Но, — увы! — в этом отношении дело не лучше обстоит и у двух остальных синоптиков! Казалось бы, этого меньше всего можно было бы ожидать от Луки, который в предисловии к своему евангелию прикидывается как раз «историком». К сожалению, этого и нет. Выражения, вроде : «в те дни», «во время», «в субботу», «через неделю», «тотчас», и т. д., у него преобладают, а где он приводит, по-видимому, определенные хронологические данные, как, напр.: «в правление царя Ирода», «во время переписи в правление Квириния», «когда Лисаний был четвертовластником в Авилинее и всякий должен был записаться», там все эти данные оказываются исторически неправильными. Ирод умер еще за четыре года до начала нашей эры. Квириний был наместником только в 7 — 11 г. по р. х. Лисаний же, когда родился Иисус, тоже насчитывал уже тридцать четыре года со дня своей смерти. Анна и Каиафа не могли вместе занимать должность первосвященников, так как всегда был только один первосвященник. Образ фарисеев, как Лукой, так и остальными евангелистами совершенно извращен. Судопроизводство, на основании которого был осужден Иисус, никоим образом не подходит к тогдашним иудейским обычаям. О дружбе Ирода и Пилата, о которой рассказывает Лука (23, 12), ничего не знает ни один историограф. Правда, исторически верно, что Пилат был наместником в Иудее в 15 году правления императора Тиберия (28).

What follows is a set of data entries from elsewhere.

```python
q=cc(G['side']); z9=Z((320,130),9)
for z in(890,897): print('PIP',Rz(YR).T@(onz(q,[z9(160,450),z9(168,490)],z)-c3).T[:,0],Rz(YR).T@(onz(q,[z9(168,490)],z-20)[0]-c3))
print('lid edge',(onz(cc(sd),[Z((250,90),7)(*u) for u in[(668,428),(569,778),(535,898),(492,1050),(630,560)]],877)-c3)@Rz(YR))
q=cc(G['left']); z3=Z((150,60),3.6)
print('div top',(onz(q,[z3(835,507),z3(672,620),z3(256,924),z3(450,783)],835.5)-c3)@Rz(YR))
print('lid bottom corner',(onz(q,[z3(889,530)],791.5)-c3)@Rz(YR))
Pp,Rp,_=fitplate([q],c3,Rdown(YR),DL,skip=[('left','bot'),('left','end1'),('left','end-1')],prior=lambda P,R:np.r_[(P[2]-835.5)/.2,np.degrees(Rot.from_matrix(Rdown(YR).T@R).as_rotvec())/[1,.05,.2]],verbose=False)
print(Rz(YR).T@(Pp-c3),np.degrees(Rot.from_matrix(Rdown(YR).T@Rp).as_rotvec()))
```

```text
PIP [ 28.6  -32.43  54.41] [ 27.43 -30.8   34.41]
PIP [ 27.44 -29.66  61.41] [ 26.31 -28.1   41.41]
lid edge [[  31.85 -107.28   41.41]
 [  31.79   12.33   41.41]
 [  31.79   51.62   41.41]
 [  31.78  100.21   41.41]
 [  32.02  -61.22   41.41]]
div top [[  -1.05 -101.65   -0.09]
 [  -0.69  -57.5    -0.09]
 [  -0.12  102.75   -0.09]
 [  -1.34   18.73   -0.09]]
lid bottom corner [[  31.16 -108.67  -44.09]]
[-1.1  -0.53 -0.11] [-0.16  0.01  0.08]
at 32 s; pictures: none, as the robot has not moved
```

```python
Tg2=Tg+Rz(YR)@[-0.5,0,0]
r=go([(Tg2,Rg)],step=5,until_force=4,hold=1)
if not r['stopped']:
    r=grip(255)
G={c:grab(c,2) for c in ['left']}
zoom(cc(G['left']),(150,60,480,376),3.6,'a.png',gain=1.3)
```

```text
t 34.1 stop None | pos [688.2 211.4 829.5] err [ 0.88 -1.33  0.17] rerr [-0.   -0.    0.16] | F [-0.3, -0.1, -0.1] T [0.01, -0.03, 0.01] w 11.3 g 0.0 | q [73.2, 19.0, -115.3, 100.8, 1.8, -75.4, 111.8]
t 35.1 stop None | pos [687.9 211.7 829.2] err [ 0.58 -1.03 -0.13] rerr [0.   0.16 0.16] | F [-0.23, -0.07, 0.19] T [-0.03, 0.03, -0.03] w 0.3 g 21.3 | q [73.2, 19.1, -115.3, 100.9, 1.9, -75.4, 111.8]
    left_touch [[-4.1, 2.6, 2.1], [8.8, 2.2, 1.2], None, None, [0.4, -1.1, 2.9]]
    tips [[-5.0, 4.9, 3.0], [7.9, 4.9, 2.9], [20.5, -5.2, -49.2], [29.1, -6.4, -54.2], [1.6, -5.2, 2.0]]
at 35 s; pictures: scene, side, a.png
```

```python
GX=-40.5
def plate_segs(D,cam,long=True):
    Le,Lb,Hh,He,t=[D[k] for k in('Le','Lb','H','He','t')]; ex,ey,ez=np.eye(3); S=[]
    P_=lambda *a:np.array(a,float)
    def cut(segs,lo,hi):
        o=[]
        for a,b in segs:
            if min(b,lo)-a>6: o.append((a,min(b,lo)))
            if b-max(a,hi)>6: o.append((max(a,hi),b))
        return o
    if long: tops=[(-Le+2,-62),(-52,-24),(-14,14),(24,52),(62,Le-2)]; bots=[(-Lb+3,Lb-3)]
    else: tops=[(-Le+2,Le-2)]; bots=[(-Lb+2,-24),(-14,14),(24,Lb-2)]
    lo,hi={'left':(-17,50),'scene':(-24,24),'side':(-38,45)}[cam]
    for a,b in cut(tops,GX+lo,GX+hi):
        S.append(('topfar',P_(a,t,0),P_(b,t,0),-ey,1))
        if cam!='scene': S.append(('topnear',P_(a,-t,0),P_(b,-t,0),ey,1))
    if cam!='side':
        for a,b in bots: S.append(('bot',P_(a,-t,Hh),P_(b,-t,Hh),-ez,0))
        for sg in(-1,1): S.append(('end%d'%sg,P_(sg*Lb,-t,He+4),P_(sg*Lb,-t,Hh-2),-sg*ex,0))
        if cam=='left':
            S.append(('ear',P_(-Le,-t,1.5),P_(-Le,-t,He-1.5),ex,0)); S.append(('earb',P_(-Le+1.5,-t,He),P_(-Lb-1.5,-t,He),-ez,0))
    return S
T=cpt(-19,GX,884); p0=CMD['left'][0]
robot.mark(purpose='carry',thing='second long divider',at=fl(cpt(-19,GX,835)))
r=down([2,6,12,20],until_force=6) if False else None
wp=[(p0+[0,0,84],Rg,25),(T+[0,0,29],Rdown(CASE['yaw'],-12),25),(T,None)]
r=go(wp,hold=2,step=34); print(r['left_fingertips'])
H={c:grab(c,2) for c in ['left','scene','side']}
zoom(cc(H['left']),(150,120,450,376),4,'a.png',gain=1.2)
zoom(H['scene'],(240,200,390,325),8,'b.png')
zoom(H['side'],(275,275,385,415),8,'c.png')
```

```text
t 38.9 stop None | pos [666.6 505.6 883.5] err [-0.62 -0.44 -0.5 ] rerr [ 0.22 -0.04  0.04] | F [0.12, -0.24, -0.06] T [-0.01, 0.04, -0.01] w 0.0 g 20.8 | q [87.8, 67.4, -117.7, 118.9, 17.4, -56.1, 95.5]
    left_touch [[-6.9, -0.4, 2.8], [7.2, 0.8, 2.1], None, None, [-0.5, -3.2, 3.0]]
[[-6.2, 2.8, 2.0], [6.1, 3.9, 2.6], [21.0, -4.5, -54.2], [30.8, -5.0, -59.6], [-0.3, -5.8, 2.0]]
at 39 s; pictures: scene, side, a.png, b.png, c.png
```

Однако, характер Пилата, как его обрисовывают Лука и прочие евангелия, совершенно противоречит всему тому, что мы знаем об этом лице. И мы вовсе не уверены, что здесь не превращен в историческое событие на основании случайного сходства имен с римским наместником Пилатом оригинальный астральный миф, в котором играл роль Homo Pilatus, т. е. копейщик Орион, и что только на этом основании вся история отнесена на времена первых двух римских императоров. Его можно выбросить из этой цепи, и ничего существенного не пропадет. Она, подобно мифам, по своей сущности совершенно не связана со временем. С этим поразительно совпадает сообщение Августина, что Христос умер 25 марта в консульство двух Геминов (близнецов) (29). Ведь, смерть Христа, по вычислениям А. Немоевского, падает на 25 марта (момент весеннего равноденствия), когда новая луна умирает в созвездии Близнецов, которые по латыни называются Геминами (Gemini). Да и другие многочисленные подробности в евангелиях указывают на то, что основанием мнимо-исторических событий, о которых они рассказывают, служат астральные моменты.